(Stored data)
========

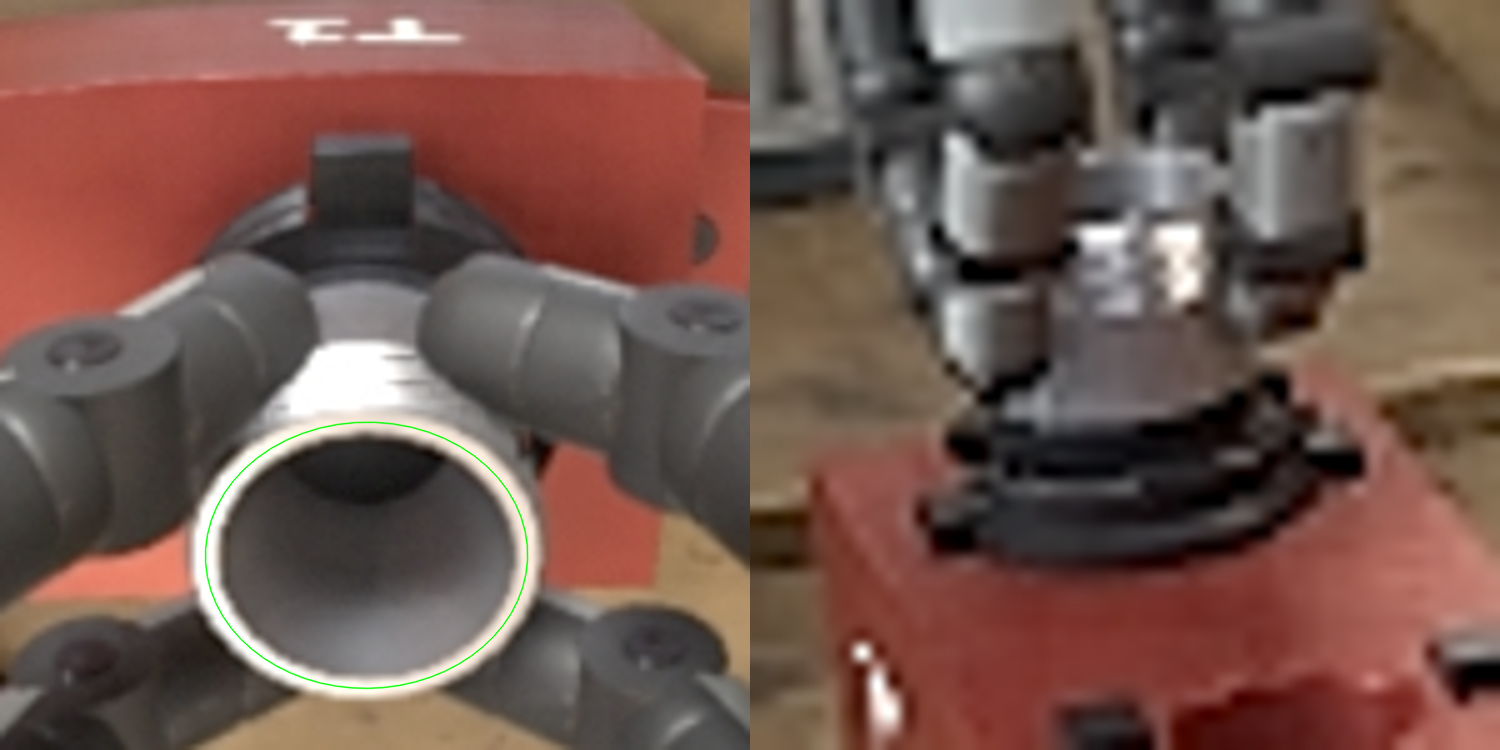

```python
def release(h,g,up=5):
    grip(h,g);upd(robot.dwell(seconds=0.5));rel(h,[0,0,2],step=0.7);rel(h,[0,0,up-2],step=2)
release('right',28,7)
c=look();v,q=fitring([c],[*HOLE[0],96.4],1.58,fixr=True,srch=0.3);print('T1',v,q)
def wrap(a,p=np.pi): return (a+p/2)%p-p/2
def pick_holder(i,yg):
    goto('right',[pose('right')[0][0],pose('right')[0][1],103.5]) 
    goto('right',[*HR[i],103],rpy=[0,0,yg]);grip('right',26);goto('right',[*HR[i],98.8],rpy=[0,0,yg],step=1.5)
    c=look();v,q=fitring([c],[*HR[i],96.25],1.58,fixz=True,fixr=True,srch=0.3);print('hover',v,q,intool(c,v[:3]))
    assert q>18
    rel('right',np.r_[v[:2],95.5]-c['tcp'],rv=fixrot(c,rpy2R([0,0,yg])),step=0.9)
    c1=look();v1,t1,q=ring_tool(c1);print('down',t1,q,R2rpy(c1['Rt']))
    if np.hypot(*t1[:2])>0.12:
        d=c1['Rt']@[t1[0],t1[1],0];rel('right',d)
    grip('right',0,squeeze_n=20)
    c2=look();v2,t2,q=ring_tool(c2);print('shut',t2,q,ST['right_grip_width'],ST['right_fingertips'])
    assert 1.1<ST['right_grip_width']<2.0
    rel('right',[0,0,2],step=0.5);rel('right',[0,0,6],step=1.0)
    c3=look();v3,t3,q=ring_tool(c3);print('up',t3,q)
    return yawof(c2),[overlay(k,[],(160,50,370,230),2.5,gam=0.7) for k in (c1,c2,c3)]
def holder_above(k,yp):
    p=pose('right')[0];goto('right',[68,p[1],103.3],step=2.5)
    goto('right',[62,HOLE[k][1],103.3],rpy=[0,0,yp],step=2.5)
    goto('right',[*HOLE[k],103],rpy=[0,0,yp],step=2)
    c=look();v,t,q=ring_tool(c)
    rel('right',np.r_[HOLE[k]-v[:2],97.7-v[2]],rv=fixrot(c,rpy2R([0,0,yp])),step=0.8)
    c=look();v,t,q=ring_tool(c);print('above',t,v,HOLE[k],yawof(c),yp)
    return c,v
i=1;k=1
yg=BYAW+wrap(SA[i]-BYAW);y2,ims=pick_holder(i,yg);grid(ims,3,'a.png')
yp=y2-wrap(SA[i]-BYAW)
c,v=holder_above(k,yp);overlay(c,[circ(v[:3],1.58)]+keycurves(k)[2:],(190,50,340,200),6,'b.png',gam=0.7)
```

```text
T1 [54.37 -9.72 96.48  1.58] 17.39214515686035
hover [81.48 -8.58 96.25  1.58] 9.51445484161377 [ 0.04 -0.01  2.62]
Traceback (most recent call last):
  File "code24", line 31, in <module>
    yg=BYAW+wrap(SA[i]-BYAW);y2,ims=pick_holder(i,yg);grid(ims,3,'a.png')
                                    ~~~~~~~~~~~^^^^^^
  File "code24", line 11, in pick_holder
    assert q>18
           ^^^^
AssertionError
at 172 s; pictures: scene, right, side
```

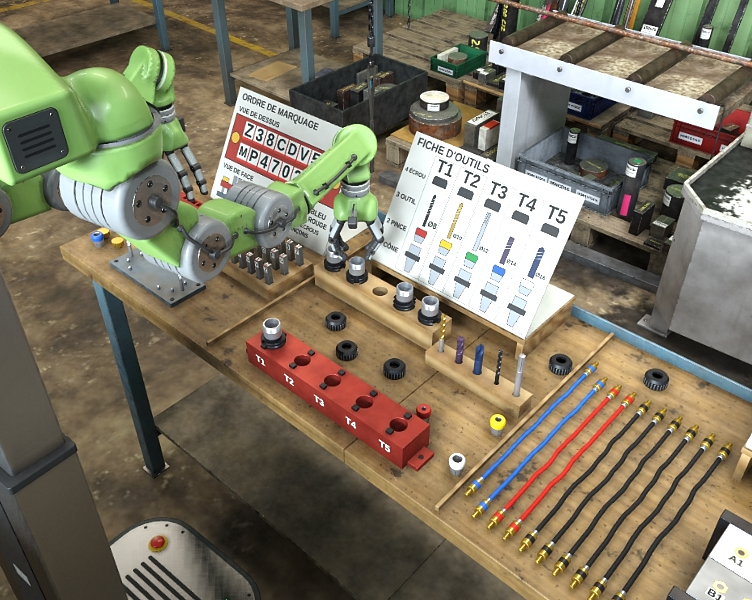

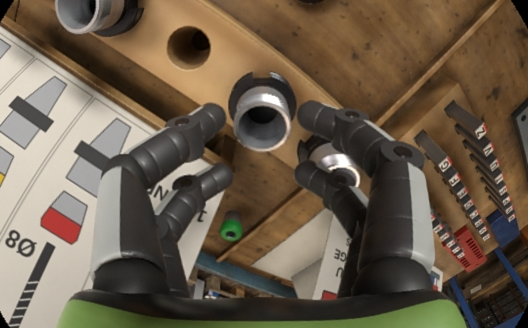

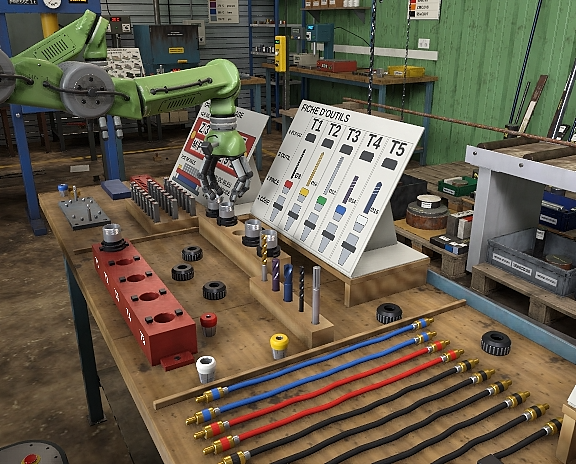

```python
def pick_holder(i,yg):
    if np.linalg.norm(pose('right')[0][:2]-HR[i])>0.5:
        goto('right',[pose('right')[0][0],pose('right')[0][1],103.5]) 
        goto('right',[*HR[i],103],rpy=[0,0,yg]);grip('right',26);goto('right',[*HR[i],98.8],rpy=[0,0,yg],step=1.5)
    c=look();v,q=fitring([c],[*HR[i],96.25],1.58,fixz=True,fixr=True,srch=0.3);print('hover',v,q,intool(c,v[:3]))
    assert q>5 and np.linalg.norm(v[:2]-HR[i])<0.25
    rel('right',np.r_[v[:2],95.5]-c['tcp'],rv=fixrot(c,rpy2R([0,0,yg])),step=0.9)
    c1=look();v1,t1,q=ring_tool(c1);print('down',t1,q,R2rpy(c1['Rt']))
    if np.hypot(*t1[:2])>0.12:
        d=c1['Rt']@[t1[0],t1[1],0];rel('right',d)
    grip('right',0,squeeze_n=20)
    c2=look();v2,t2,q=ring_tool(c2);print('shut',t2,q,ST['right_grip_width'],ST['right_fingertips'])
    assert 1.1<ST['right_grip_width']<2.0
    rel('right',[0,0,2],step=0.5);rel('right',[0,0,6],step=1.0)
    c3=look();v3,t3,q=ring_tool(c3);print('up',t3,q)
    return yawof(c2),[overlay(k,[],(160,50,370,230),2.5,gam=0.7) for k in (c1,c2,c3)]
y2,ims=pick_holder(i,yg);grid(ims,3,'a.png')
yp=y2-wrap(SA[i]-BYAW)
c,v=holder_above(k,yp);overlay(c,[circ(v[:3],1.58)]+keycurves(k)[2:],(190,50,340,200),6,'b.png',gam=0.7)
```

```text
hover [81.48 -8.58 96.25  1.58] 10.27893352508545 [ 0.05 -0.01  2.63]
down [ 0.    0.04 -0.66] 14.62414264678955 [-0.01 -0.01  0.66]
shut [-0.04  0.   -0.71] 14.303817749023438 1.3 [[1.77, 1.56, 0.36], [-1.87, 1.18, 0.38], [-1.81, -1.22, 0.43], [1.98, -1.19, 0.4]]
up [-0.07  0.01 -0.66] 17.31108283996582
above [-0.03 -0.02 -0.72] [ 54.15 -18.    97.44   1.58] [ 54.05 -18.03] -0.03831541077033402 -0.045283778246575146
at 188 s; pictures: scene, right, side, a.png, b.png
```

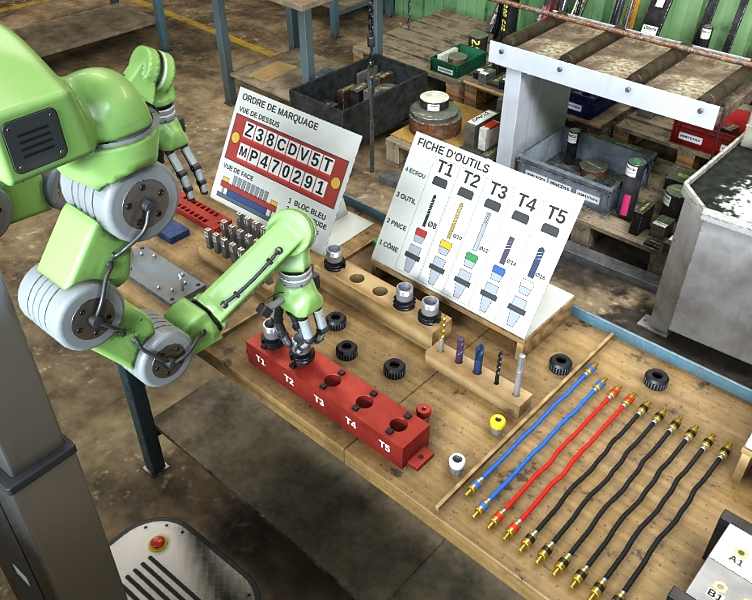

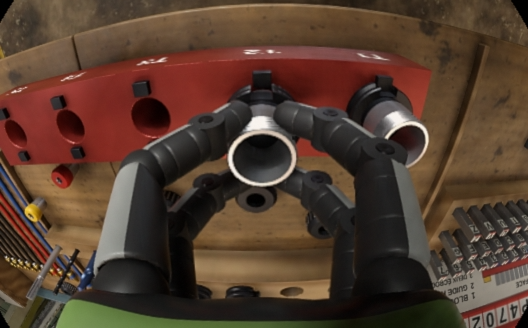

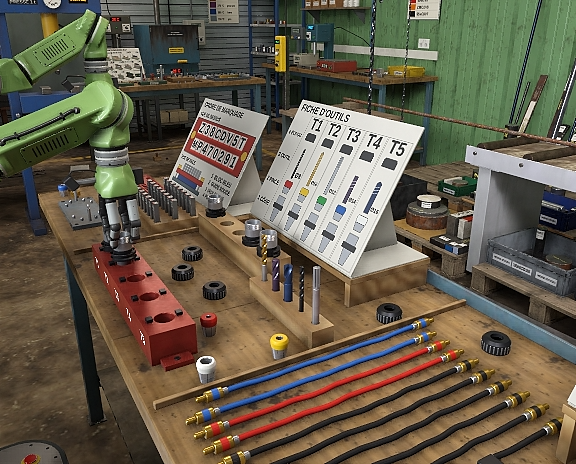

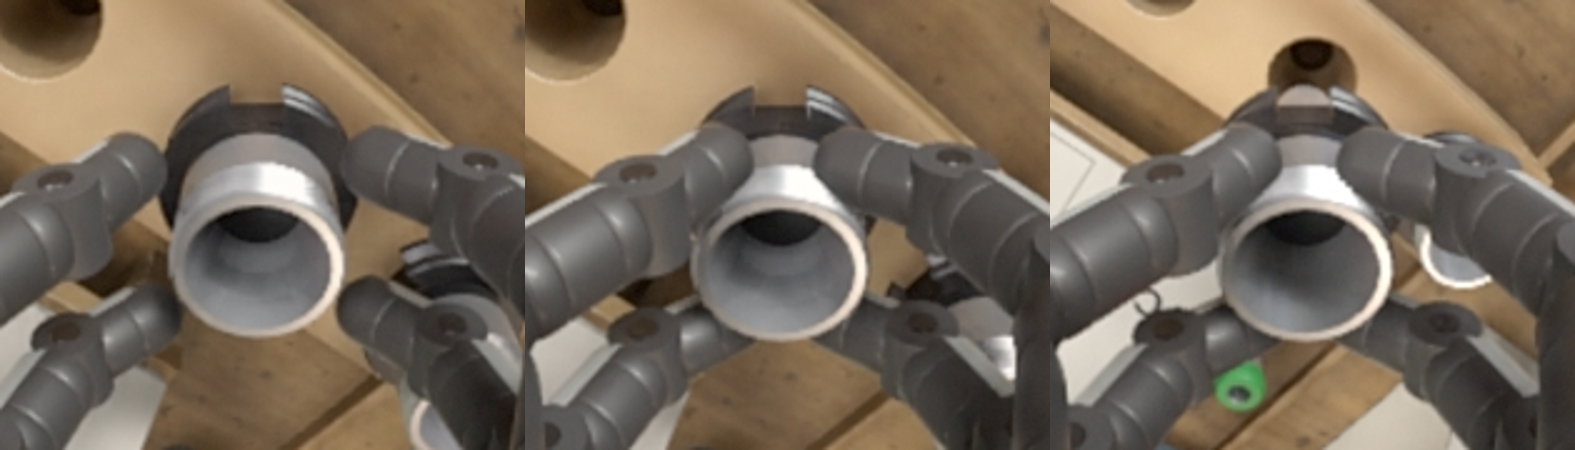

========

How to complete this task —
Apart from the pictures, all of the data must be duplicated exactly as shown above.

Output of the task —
```python
def release(h,g,up=5):
    grip(h,g);upd(robot.dwell(seconds=0.5));rel(h,[0,0,2],step=0.7);rel(h,[0,0,up-2],step=2)
release('right',28,7)
c=look();v,q=fitring([c],[*HOLE[0],96.4],1.58,fixr=True,srch=0.3);print('T1',v,q)
def wrap(a,p=np.pi): return (a+p/2)%p-p/2
def pick_holder(i,yg):
    goto('right',[pose('right')[0][0],pose('right')[0][1],103.5]) 
    goto('right',[*HR[i],103],rpy=[0,0,yg]);grip('right',26);goto('right',[*HR[i],98.8],rpy=[0,0,yg],step=1.5)
    c=look();v,q=fitring([c],[*HR[i],96.25],1.58,fixz=True,fixr=True,srch=0.3);print('hover',v,q,intool(c,v[:3]))
    assert q>18
    rel('right',np.r_[v[:2],95.5]-c['tcp'],rv=fixrot(c,rpy2R([0,0,yg])),step=0.9)
    c1=look();v1,t1,q=ring_tool(c1);print('down',t1,q,R2rpy(c1['Rt']))
    if np.hypot(*t1[:2])>0.12:
        d=c1['Rt']@[t1[0],t1[1],0];rel('right',d)
    grip('right',0,squeeze_n=20)
    c2=look();v2,t2,q=ring_tool(c2);print('shut',t2,q,ST['right_grip_width'],ST['right_fingertips'])
    assert 1.1<ST['right_grip_width']<2.0
    rel('right',[0,0,2],step=0.5);rel('right',[0,0,6],step=1.0)
    c3=look();v3,t3,q=ring_tool(c3);print('up',t3,q)
    return yawof(c2),[overlay(k,[],(160,50,370,230),2.5,gam=0.7) for k in (c1,c2,c3)]
def holder_above(k,yp):
    p=pose('right')[0];goto('right',[68,p[1],103.3],step=2.5)
    goto('right',[62,HOLE[k][1],103.3],rpy=[0,0,yp],step=2.5)
    goto('right',[*HOLE[k],103],rpy=[0,0,yp],step=2)
    c=look();v,t,q=ring_tool(c)
    rel('right',np.r_[HOLE[k]-v[:2],97.7-v[2]],rv=fixrot(c,rpy2R([0,0,yp])),step=0.8)
    c=look();v,t,q=ring_tool(c);print('above',t,v,HOLE[k],yawof(c),yp)
    return c,v
i=1;k=1
yg=BYAW+wrap(SA[i]-BYAW);y2,ims=pick_holder(i,yg);grid(ims,3,'a.png')
yp=y2-wrap(SA[i]-BYAW)
c,v=holder_above(k,yp);overlay(c,[circ(v[:3],1.58)]+keycurves(k)[2:],(190,50,340,200),6,'b.png',gam=0.7)
```

```text
T1 [54.37 -9.72 96.48  1.58] 17.39214515686035
hover [81.48 -8.58 96.25  1.58] 9.51445484161377 [ 0.04 -0.01  2.62]
Traceback (most recent call last):
  File "code24", line 31, in <module>
    yg=BYAW+wrap(SA[i]-BYAW);y2,ims=pick_holder(i,yg);grid(ims,3,'a.png')
                                    ~~~~~~~~~~~^^^^^^
  File "code24", line 11, in pick_holder
    assert q>18
           ^^^^
AssertionError
at 172 s; pictures: scene, right, side
```




```python
def pick_holder(i,yg):
    if np.linalg.norm(pose('right')[0][:2]-HR[i])>0.5:
        goto('right',[pose('right')[0][0],pose('right')[0][1],103.5]) 
        goto('right',[*HR[i],103],rpy=[0,0,yg]);grip('right',26);goto('right',[*HR[i],98.8],rpy=[0,0,yg],step=1.5)
    c=look();v,q=fitring([c],[*HR[i],96.25],1.58,fixz=True,fixr=True,srch=0.3);print('hover',v,q,intool(c,v[:3]))
    assert q>5 and np.linalg.norm(v[:2]-HR[i])<0.25
    rel('right',np.r_[v[:2],95.5]-c['tcp'],rv=fixrot(c,rpy2R([0,0,yg])),step=0.9)
    c1=look();v1,t1,q=ring_tool(c1);print('down',t1,q,R2rpy(c1['Rt']))
    if np.hypot(*t1[:2])>0.12:
        d=c1['Rt']@[t1[0],t1[1],0];rel('right',d)
    grip('right',0,squeeze_n=20)
    c2=look();v2,t2,q=ring_tool(c2);print('shut',t2,q,ST['right_grip_width'],ST['right_fingertips'])
    assert 1.1<ST['right_grip_width']<2.0
    rel('right',[0,0,2],step=0.5);rel('right',[0,0,6],step=1.0)
    c3=look();v3,t3,q=ring_tool(c3);print('up',t3,q)
    return yawof(c2),[overlay(k,[],(160,50,370,230),2.5,gam=0.7) for k in (c1,c2,c3)]
y2,ims=pick_holder(i,yg);grid(ims,3,'a.png')
yp=y2-wrap(SA[i]-BYAW)
c,v=holder_above(k,yp);overlay(c,[circ(v[:3],1.58)]+keycurves(k)[2:],(190,50,340,200),6,'b.png',gam=0.7)
```

```text
hover [81.48 -8.58 96.25  1.58] 10.27893352508545 [ 0.05 -0.01  2.63]
down [ 0.    0.04 -0.66] 14.62414264678955 [-0.01 -0.01  0.66]
shut [-0.04  0.   -0.71] 14.303817749023438 1.3 [[1.77, 1.56, 0.36], [-1.87, 1.18, 0.38], [-1.81, -1.22, 0.43], [1.98, -1.19, 0.4]]
up [-0.07  0.01 -0.66] 17.31108283996582
above [-0.03 -0.02 -0.72] [ 54.15 -18.    97.44   1.58] [ 54.05 -18.03] -0.03831541077033402 -0.045283778246575146
at 188 s; pictures: scene, right, side, a.png, b.png
```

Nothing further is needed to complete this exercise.